Regarding the comments on the firefighter playing "cop". Due to the history of statutory laws when the police were not as numerous, there are perhaps no states that forbid average citizens from holding and detaining someone if they believe the individual was committing a crime. But, that person will lack the statutory protections that an officer of the law has and be subject to criminal and civil liability if their actions were found to be "unreasonable".
Legally the problem is not that the person is "playing cop" but that their actions are in themselves per se were unlawful but depending on the state, (most state self defense laws including Missouri allow a justification defense which is where the lesser harms doctrine comes in) that the individual must justify their generally unlawful actions (holding a person at gunpoint which might be charged as assault with a deadly weapon or some such plus illegal detention) appeared necessary at the immediate instance with the facts that they had at the time to prevent a greater harm (mass slaughter in this case). A police officer in this case would have very likely done the same thing and perhaps even shot the individual except their statutory protections and qualified immunity would have made it very difficult to apply criminal or civil penalties against them. If the police officer had merely held and detained the person at gunpoint, then I doubt any court in the land would have held that the police officer's actions were unlawful.
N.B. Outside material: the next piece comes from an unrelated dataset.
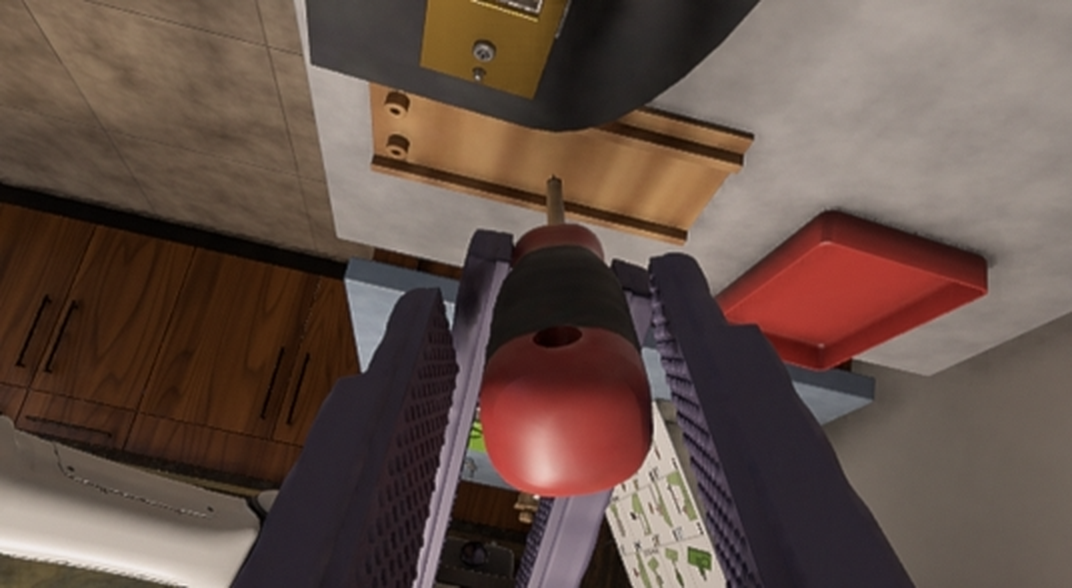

If the argument is that only cops are allowed to "arrest and detain people" then an individual would be in the position of waiting until the apparent mass murderer starts shooting before shooting them. That is an unreasonable application of the law of self defense and of others. Go back and see my quote from Brown v U.S. (1921), "Detached reflection cannot be demanded in the presence of an uplifted knife" where the Supreme Court's Justice Holmes opines that one can only act on the facts that you know at the time and then be responsible in court for your actions.
This has nothing to do with the 2nd Amendment other than the guy was carrying a gun and post hoc claiming that his actions were done in support of the constitutional right when his real intent appeared to be causing innocent people fear and panic--why else the having 100 rounds of ammunition when zero would have served just as well?, why the body armor?, why not contacting the media before to record his "political statement"? why the "selfie" type actions?.
Like Morse v. Frederick with the Bong Hits for Jesus case, the "time, place, and manner" restrictions by the state on how you conduct your speech, including symbolic actions, means that the state and its citizens through a jury get to decide whether or not your actions are unlawful and the courts will decide whether based on the facts presented it is protected speech. The only opinions in the end that matter will be the jury and the court's.